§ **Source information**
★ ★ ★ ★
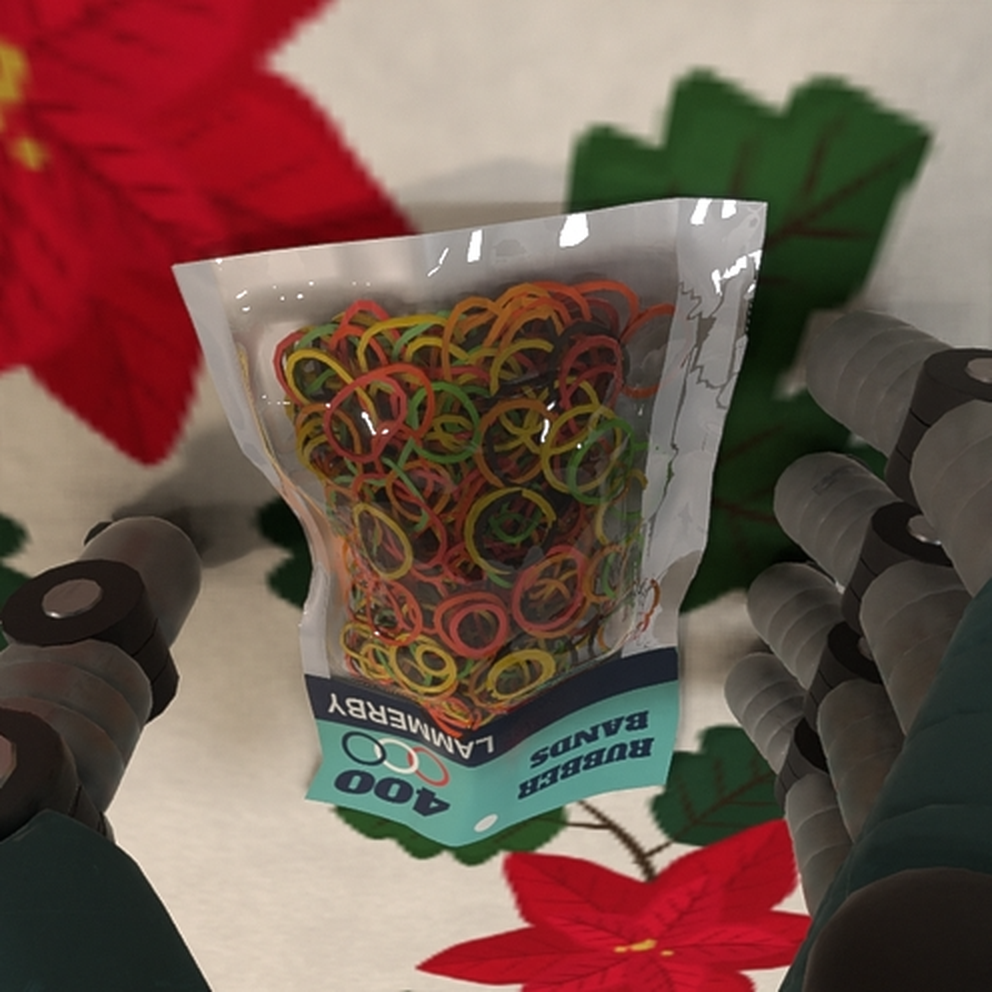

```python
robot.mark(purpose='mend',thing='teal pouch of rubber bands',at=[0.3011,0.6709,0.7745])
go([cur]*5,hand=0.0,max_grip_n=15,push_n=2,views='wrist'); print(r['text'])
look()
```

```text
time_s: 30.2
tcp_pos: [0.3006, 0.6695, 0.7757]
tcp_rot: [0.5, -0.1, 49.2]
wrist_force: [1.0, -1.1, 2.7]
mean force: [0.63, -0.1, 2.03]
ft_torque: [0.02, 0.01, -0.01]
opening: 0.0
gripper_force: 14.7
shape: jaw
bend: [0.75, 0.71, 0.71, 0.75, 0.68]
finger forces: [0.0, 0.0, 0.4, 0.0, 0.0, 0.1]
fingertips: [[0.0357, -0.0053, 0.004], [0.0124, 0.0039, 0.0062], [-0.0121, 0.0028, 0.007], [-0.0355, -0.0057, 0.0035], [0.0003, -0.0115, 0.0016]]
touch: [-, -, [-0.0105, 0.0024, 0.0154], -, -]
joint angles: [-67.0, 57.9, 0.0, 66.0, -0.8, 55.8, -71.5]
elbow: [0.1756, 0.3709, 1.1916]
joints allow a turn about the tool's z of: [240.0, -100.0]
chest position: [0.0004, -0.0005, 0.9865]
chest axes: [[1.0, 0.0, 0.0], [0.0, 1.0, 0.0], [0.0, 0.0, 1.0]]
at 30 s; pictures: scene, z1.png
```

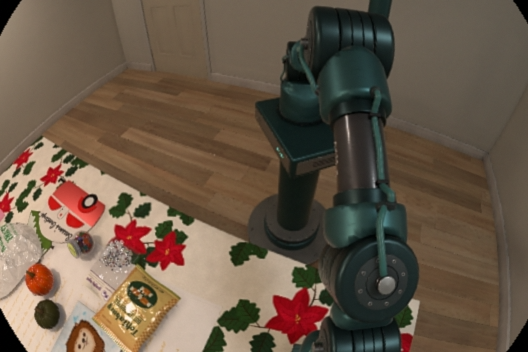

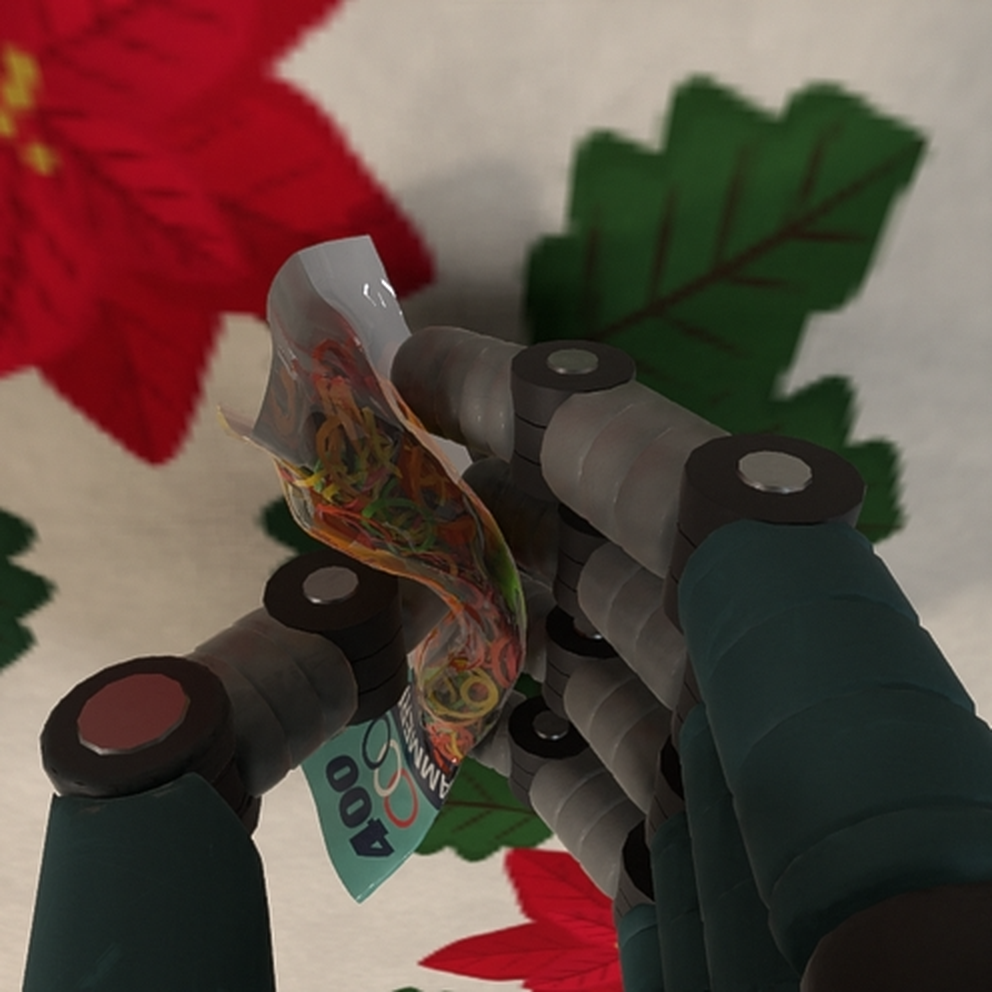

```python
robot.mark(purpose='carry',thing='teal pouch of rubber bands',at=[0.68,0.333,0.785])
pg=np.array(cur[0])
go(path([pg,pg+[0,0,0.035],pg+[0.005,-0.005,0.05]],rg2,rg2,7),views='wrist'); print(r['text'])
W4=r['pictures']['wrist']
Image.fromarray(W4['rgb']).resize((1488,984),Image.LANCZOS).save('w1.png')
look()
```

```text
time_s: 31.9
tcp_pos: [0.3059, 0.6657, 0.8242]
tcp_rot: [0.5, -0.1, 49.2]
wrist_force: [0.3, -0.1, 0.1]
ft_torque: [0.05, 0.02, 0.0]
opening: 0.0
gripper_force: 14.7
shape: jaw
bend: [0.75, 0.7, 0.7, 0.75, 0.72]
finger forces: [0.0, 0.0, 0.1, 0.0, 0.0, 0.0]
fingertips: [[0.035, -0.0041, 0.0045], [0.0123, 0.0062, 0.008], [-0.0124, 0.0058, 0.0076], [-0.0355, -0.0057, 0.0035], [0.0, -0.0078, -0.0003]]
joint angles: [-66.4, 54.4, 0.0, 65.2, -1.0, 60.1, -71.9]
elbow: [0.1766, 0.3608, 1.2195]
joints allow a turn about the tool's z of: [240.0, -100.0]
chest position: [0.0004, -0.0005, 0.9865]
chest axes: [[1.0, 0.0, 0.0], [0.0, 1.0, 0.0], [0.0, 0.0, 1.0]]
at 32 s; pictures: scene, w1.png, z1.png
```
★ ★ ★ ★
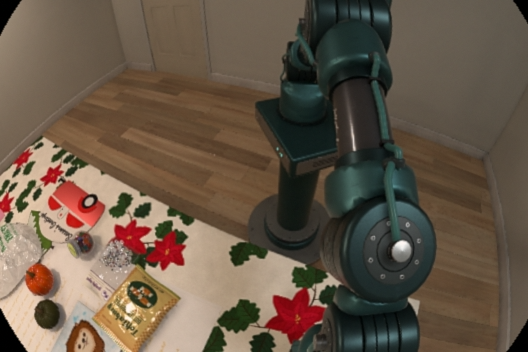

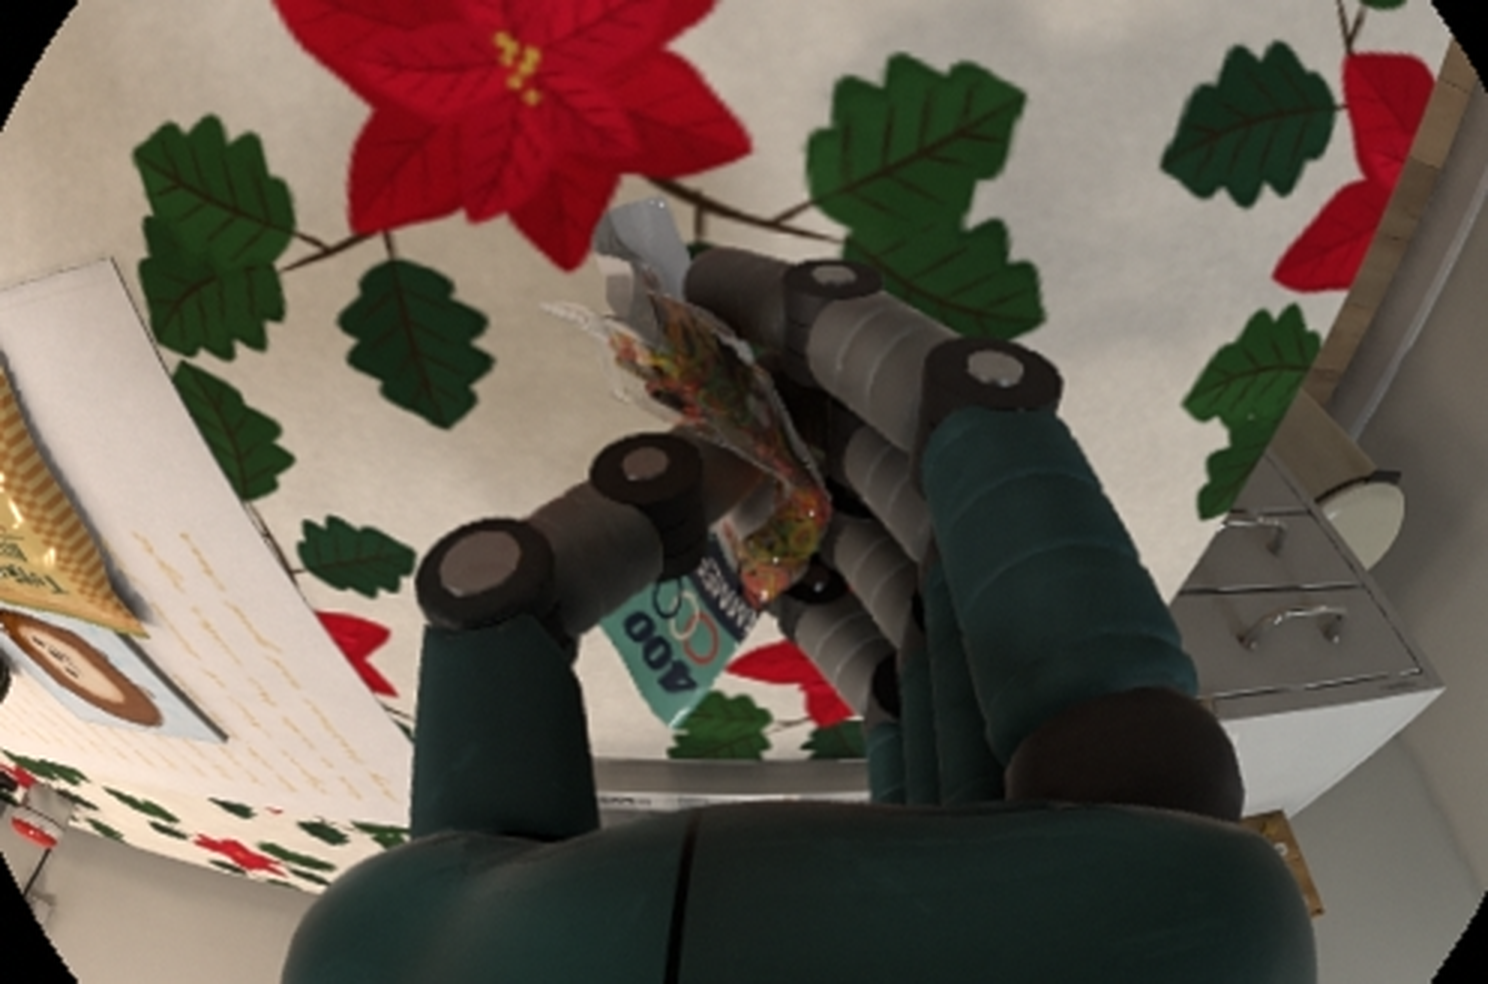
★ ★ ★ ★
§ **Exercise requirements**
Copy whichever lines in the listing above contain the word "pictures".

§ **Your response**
at 30 s; pictures: scene, z1.png
W4=r['pictures']['wrist']
at 32 s; pictures: scene, w1.png, z1.png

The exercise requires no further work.